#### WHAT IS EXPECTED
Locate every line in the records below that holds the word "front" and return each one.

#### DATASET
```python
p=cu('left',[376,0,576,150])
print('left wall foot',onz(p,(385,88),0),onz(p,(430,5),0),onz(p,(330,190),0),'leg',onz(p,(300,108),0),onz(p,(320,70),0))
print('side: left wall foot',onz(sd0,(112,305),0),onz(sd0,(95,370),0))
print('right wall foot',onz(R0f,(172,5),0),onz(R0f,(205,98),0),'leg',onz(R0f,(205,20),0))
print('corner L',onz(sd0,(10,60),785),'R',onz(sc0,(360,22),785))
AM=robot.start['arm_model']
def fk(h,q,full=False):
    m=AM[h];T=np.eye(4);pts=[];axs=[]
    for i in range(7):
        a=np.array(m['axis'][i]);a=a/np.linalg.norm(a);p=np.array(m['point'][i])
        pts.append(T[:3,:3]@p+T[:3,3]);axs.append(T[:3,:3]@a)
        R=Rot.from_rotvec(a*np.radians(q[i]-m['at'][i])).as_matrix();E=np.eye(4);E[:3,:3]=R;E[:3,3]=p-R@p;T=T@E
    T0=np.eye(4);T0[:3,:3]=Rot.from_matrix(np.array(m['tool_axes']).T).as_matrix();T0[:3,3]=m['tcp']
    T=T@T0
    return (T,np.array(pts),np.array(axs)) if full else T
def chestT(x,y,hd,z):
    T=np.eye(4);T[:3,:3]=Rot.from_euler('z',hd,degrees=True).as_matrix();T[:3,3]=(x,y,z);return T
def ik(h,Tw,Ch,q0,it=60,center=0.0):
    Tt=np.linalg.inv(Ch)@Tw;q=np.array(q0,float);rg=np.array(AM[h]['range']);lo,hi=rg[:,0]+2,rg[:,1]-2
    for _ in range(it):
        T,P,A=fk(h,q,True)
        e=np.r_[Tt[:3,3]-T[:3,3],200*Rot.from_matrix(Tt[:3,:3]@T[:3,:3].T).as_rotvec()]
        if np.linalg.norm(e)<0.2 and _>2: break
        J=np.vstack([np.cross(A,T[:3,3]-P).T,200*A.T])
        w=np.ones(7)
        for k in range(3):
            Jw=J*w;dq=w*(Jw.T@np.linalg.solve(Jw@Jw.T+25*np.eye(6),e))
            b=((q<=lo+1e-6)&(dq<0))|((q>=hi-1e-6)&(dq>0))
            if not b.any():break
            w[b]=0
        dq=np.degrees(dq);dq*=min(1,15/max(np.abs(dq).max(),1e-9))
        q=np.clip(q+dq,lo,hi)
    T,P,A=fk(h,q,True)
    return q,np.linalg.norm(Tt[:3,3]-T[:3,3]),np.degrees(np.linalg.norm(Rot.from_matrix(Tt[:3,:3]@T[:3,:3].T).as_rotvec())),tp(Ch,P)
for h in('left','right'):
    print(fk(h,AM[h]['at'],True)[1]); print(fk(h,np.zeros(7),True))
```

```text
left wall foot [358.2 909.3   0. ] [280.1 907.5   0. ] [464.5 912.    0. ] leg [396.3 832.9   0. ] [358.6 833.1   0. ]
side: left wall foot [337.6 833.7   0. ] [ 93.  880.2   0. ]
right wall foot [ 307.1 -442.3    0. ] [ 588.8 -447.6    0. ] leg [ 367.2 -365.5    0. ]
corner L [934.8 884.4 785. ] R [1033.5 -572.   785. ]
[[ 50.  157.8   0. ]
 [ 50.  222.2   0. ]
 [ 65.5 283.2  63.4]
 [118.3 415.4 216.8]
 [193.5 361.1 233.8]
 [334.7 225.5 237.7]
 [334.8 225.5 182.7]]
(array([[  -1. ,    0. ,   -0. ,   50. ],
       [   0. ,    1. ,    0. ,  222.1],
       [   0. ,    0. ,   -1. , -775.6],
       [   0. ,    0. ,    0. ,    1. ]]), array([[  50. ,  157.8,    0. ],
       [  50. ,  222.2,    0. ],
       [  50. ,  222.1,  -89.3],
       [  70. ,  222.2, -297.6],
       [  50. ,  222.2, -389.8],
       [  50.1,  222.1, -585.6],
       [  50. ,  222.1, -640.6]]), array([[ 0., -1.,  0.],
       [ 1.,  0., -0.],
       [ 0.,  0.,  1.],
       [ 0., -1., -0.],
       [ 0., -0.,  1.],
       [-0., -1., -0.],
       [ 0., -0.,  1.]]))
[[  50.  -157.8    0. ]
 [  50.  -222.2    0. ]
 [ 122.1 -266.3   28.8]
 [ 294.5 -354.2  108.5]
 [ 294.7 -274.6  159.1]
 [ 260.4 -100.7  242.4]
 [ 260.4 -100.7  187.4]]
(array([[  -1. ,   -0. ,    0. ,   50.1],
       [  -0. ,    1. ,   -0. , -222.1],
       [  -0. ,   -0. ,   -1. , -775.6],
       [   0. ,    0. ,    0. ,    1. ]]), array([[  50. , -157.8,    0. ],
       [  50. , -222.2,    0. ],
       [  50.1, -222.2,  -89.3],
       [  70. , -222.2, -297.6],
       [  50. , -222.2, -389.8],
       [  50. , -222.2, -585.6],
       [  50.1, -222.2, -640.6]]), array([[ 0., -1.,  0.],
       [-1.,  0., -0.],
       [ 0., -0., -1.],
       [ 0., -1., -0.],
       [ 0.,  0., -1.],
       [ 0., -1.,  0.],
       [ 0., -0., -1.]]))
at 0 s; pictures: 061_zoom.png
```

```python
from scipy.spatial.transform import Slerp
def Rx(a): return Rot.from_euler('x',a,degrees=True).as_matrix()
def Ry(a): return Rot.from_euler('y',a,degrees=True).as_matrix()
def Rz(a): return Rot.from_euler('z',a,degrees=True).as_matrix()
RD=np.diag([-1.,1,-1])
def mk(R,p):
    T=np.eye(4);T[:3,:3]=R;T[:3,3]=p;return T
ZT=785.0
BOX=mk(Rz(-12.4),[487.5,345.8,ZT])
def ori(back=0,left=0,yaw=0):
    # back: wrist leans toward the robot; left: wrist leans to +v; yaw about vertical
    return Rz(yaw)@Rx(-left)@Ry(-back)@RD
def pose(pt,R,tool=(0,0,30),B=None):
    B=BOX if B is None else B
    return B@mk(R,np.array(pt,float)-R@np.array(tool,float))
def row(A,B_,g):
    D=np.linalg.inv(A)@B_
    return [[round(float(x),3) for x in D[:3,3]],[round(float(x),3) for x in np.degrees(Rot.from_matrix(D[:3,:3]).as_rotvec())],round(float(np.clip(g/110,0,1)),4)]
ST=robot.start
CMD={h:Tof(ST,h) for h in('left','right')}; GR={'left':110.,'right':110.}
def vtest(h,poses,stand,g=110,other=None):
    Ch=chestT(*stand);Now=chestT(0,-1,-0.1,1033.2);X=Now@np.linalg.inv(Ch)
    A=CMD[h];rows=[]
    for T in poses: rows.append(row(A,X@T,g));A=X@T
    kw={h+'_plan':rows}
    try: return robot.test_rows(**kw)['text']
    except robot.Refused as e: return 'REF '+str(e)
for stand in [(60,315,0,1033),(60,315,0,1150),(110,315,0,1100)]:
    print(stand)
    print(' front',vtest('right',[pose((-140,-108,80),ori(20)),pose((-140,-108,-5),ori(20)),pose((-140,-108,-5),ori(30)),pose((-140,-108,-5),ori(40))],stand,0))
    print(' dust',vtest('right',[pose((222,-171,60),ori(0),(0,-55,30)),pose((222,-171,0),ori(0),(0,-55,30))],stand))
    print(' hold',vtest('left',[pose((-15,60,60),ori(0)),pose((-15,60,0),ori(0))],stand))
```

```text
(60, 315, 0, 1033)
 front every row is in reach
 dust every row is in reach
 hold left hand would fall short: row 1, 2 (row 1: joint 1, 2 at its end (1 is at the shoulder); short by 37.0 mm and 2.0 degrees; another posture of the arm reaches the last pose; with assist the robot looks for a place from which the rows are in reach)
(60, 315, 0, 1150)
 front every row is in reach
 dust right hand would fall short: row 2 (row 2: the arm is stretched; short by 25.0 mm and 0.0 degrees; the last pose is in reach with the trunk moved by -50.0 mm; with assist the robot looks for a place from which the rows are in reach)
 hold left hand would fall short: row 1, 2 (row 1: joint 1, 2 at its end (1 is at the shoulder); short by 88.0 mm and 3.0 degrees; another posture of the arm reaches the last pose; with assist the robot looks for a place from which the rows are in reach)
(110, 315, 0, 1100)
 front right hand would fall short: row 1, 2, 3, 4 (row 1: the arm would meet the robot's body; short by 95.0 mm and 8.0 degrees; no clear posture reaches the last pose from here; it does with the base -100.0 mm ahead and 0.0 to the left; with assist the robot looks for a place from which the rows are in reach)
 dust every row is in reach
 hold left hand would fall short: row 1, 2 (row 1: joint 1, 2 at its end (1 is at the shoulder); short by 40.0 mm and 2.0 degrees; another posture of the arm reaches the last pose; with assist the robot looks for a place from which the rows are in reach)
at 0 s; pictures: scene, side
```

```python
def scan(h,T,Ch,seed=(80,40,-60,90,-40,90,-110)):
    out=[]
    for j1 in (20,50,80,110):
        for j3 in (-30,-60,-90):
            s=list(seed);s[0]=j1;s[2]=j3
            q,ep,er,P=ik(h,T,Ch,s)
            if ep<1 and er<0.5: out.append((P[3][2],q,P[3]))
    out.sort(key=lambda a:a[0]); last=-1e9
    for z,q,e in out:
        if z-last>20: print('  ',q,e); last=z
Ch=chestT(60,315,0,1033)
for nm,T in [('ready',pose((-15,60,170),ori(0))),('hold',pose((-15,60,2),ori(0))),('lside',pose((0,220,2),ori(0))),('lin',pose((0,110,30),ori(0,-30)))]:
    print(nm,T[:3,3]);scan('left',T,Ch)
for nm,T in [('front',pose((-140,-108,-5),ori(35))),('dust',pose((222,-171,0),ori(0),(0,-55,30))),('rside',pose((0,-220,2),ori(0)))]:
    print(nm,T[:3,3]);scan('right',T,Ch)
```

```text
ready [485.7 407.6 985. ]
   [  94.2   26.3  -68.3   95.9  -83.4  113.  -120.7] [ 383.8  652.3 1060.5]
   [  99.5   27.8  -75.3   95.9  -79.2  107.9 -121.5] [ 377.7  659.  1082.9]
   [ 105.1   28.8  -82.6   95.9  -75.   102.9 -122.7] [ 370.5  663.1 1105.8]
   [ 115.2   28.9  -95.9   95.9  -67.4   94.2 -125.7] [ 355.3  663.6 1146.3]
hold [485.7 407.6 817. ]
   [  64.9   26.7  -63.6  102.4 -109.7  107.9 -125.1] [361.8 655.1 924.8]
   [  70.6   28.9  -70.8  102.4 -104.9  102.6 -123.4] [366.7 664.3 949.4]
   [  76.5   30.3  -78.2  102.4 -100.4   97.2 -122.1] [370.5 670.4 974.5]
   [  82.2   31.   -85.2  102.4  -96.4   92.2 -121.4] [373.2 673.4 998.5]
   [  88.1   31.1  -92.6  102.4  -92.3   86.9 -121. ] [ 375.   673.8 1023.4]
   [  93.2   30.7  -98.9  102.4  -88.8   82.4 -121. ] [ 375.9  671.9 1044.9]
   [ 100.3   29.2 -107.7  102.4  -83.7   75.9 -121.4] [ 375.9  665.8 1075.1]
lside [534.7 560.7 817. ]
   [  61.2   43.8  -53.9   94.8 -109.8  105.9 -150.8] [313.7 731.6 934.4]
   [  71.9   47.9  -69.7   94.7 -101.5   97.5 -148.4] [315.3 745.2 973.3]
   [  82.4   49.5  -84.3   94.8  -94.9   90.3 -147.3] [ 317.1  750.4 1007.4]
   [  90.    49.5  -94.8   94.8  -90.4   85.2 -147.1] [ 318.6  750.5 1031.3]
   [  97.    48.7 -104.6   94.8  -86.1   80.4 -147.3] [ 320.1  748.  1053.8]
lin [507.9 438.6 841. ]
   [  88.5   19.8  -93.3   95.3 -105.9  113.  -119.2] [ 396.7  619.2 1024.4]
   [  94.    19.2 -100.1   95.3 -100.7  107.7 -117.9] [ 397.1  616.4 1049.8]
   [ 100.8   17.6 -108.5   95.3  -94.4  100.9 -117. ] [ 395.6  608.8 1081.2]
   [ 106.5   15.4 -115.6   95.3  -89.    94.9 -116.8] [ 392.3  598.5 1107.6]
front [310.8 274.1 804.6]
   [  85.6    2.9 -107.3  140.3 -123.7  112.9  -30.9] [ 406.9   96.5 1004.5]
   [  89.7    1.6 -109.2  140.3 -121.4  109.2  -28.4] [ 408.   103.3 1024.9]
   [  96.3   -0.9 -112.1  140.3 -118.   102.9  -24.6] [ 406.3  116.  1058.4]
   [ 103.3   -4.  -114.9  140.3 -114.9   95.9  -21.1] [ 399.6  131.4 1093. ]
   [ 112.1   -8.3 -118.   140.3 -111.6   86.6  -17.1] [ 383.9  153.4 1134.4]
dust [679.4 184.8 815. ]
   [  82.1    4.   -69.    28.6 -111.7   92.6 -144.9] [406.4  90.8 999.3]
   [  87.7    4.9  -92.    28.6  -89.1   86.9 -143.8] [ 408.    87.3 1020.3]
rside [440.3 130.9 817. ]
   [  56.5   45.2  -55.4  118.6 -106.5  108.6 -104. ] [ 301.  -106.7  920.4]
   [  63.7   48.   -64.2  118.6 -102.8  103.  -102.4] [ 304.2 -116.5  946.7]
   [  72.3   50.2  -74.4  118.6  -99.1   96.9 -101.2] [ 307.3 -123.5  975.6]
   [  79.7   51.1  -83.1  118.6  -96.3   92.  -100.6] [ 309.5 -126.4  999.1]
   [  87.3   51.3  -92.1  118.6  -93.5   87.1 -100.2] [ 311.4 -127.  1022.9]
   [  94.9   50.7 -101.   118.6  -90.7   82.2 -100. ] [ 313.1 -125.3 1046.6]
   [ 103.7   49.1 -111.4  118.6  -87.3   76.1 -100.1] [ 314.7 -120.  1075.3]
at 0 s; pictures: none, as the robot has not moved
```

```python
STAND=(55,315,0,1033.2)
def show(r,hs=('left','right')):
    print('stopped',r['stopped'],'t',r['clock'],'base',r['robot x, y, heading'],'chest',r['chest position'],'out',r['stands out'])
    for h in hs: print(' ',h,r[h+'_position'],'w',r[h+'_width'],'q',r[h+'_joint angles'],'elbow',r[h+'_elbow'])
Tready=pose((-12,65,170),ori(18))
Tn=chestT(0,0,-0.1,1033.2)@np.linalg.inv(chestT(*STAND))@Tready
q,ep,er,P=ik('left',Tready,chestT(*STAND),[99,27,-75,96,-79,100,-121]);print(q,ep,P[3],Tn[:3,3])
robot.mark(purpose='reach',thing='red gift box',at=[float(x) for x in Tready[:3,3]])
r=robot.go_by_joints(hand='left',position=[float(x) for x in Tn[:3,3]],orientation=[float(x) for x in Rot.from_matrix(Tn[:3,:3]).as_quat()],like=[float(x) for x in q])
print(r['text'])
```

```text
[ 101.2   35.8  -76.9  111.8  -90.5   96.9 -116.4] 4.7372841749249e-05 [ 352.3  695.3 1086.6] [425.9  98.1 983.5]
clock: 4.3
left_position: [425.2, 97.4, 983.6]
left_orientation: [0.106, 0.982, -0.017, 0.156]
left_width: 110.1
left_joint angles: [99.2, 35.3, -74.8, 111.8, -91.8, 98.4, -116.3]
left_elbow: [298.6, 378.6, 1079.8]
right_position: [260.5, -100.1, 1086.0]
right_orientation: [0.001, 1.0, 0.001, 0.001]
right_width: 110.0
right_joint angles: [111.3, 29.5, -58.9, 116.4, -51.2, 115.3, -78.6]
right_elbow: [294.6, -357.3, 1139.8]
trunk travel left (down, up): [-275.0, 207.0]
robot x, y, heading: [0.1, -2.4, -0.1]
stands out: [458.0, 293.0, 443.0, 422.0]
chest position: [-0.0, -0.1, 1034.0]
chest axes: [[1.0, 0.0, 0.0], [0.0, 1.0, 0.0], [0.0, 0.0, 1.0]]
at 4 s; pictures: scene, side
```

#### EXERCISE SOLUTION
    print(' front',vtest('right',[pose((-140,-108,80),ori(20)),pose((-140,-108,-5),ori(20)),pose((-140,-108,-5),ori(30)),pose((-140,-108,-5),ori(40))],stand,0))
 front every row is in reach
 front every row is in reach
 front right hand would fall short: row 1, 2, 3, 4 (row 1: the arm would meet the robot's body; short by 95.0 mm and 8.0 degrees; no clear posture reaches the last pose from here; it does with the base -100.0 mm ahead and 0.0 to the left; with assist the robot looks for a place from which the rows are in reach)
for nm,T in [('front',pose((-140,-108,-5),ori(35))),('dust',pose((222,-171,0),ori(0),(0,-55,30))),('rside',pose((0,-220,2),ori(0)))]:
front [310.8 274.1 804.6]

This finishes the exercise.